For many parents the return of classes could not come sooner, after weeks of juggling school holiday programs, days with the grandparents and working from home to patch together care for their children over the year’s longest break from class.
And for half of parents with students starting kindergarten, the approaching school year comes after a big choice.
As Cindy Yin reports in today’s Sun-Herald, parents of children born from January to July are continuing to show a preference for sending children to kindergarten closer to their sixth birthday than their fifth.
The decision can be difficult for parents, many of whom must weigh up concerns about their child’s school readiness against the financial cost of another year of childcare.
Most Sydney private schools take matters into their own hands, narrowing the possible age range of a year group by requiring students to have turned five by March.
The state government has promised to introduce a “universal” pre-kindergarten year by 2030, by funding 100 additional public preschools and offering subsidies for those in private programs.

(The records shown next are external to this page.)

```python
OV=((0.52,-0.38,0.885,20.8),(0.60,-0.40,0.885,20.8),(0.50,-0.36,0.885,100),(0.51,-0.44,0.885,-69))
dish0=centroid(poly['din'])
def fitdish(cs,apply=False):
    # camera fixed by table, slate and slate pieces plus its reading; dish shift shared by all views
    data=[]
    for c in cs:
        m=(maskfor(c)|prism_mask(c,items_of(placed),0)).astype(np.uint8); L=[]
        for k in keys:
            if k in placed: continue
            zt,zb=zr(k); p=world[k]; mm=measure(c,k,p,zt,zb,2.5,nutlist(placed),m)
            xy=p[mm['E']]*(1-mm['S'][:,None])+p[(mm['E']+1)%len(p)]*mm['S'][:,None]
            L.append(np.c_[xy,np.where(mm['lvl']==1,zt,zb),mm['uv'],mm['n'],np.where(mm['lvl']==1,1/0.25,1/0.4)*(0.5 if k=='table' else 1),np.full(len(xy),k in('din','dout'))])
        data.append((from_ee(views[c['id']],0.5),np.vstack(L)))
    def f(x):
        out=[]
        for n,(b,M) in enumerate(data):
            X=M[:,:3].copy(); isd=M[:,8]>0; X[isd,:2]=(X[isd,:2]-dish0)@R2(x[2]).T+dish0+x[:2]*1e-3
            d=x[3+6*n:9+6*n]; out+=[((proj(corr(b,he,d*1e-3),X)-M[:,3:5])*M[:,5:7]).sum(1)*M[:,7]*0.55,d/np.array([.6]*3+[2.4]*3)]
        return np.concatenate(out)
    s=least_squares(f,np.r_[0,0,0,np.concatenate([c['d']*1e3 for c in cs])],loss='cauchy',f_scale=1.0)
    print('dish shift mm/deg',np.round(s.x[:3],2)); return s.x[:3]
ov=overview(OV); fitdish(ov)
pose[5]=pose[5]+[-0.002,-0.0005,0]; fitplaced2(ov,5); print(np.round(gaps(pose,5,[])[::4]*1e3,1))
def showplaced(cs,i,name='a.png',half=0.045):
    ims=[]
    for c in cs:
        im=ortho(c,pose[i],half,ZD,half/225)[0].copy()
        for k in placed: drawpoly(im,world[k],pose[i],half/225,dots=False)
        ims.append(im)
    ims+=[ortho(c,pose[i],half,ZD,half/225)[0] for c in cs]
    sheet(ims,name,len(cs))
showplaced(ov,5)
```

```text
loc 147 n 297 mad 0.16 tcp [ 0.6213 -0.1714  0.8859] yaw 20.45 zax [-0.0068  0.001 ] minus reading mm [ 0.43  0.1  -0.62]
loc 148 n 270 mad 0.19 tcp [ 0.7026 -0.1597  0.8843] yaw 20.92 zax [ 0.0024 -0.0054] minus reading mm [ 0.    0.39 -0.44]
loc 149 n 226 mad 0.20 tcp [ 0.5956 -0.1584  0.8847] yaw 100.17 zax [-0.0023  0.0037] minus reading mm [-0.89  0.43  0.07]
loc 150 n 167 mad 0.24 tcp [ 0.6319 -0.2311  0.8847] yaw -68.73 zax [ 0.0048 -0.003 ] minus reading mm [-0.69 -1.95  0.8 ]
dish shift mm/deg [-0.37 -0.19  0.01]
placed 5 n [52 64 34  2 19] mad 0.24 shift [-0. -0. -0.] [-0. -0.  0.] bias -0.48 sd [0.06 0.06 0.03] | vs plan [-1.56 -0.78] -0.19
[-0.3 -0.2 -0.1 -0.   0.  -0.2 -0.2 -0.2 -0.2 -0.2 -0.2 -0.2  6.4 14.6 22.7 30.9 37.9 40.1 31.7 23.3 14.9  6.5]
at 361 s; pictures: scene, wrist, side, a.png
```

While early education experts are correct to say that school readiness is a matter for families and educators to decide on a child-by-child basis, the reality is that financial pressures on Sydney families mean some can afford to wait another year for their child to be emotionally or academically ready for school, while others, weighing up another year of private childcare fees against a free public kindergarten, cannot.
The current school starting age rules were introduced in 1987 to bring NSW in line with Victoria. But while Victoria brought its cut-off forward seven years later, NSW has stuck with it.
This wide range of possible school starting ages in NSW is an anomaly nationally. The opposition is right to suggest that a move towards a universal preschool year next decade would be the right time to reconsider whether the current cut-off is fit for purpose.